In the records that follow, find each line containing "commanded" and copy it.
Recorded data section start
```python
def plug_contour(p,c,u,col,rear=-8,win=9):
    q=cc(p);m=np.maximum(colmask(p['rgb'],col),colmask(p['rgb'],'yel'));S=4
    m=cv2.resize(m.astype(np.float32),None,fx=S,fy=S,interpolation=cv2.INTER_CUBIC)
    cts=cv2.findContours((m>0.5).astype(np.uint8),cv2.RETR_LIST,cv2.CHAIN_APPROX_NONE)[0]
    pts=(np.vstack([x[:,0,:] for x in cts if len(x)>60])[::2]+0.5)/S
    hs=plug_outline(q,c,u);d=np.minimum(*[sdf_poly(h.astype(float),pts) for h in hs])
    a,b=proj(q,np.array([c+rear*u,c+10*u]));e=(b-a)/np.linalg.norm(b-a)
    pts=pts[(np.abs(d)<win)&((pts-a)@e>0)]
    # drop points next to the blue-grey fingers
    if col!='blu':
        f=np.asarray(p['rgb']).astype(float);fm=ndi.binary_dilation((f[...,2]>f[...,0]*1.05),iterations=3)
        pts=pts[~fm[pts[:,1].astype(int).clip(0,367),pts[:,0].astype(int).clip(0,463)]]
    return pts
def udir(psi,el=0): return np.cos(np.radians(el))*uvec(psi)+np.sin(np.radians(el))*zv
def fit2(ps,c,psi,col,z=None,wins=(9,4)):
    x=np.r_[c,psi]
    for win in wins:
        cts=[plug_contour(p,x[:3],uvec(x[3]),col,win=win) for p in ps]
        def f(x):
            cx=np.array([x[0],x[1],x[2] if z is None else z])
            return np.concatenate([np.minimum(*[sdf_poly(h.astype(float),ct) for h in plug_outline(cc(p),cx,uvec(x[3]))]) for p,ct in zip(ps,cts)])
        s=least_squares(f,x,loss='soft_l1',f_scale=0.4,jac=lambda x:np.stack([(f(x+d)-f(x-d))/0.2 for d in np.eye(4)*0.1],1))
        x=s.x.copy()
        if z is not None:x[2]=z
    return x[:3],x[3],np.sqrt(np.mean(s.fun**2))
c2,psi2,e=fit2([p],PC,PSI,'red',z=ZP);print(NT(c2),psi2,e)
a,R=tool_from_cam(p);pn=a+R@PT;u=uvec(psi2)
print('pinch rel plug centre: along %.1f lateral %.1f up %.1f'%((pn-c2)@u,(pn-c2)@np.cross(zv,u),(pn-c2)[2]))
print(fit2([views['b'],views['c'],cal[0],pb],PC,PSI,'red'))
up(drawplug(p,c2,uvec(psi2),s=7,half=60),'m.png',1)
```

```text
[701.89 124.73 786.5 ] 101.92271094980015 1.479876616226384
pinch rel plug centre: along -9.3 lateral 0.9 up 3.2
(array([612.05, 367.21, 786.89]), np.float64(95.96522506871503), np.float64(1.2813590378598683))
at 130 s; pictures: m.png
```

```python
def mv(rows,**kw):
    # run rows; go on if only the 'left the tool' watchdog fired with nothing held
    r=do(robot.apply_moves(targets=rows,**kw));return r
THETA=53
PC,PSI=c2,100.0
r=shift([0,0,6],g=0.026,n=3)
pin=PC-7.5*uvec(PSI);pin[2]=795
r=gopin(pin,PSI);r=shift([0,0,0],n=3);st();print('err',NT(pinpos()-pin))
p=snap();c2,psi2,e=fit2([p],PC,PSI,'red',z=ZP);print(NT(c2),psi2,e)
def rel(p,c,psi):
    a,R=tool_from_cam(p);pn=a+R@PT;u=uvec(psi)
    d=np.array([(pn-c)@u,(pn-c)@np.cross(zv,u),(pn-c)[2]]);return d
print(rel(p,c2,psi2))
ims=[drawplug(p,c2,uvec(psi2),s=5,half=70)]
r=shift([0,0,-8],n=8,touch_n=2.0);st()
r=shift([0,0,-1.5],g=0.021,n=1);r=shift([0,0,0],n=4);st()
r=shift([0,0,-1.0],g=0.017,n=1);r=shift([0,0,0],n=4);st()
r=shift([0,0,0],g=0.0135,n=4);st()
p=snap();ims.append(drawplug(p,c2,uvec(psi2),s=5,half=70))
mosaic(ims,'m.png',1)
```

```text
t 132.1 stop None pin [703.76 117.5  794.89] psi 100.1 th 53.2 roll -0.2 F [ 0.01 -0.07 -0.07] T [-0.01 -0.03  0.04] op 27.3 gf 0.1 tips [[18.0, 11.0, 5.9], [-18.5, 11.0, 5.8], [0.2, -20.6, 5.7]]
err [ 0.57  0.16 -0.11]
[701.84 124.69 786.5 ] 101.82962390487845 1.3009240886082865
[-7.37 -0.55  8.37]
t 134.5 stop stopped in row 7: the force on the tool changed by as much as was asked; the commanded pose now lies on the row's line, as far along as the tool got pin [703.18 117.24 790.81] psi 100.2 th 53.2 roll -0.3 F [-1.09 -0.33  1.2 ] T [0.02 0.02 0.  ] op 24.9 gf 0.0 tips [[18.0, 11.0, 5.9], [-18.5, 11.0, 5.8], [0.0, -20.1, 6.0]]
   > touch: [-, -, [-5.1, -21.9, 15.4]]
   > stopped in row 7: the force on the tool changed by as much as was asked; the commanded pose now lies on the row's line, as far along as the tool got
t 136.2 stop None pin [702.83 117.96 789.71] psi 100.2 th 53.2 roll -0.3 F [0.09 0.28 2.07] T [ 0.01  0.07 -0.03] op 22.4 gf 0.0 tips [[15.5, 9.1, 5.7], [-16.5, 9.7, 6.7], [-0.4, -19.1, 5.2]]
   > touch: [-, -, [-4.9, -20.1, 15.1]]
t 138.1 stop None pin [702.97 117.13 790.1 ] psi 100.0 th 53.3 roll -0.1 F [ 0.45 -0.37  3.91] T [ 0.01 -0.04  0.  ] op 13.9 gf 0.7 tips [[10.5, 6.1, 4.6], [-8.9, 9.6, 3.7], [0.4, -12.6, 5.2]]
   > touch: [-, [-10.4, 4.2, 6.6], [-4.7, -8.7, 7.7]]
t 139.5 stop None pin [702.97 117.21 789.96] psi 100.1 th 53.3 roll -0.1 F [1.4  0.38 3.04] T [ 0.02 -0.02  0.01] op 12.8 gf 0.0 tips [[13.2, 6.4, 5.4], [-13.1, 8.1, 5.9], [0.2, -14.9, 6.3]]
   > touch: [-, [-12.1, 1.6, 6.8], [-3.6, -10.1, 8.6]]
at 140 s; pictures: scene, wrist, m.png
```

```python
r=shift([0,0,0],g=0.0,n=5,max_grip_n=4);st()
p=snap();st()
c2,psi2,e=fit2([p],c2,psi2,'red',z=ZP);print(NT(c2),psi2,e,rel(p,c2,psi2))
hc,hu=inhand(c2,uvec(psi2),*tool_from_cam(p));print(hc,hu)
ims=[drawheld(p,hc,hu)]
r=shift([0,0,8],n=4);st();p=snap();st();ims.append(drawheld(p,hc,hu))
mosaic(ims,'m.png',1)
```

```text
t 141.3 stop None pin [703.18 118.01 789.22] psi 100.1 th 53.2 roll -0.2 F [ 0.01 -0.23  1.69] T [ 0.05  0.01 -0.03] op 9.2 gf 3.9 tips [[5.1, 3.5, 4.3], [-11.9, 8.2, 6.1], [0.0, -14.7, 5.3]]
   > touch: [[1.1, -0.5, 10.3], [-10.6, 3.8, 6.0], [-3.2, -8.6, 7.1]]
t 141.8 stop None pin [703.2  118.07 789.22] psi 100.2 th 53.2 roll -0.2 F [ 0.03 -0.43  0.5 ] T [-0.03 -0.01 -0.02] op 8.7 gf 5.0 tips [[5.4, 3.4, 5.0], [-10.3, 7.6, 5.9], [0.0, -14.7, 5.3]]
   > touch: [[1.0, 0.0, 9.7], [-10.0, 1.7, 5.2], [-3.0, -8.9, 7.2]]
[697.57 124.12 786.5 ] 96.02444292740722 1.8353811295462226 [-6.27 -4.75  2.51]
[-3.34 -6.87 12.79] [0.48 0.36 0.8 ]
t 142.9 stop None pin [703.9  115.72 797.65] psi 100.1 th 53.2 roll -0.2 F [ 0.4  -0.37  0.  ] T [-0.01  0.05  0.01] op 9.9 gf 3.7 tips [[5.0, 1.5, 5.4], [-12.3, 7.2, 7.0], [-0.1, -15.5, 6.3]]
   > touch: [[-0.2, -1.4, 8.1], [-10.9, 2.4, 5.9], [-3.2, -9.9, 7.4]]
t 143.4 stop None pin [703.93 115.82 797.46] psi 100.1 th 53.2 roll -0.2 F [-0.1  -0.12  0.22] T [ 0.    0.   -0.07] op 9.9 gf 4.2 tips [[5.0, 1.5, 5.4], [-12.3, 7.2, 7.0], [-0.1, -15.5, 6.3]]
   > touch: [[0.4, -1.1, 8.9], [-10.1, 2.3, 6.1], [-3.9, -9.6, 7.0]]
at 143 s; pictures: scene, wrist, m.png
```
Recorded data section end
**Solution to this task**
t 134.5 stop stopped in row 7: the force on the tool changed by as much as was asked; the commanded pose now lies on the row's line, as far along as the tool got pin [703.18 117.24 790.81] psi 100.2 th 53.2 roll -0.3 F [-1.09 -0.33  1.2 ] T [0.02 0.02 0.  ] op 24.9 gf 0.0 tips [[18.0, 11.0, 5.9], [-18.5, 11.0, 5.8], [0.0, -20.1, 6.0]]
   > stopped in row 7: the force on the tool changed by as much as was asked; the commanded pose now lies on the row's line, as far along as the tool got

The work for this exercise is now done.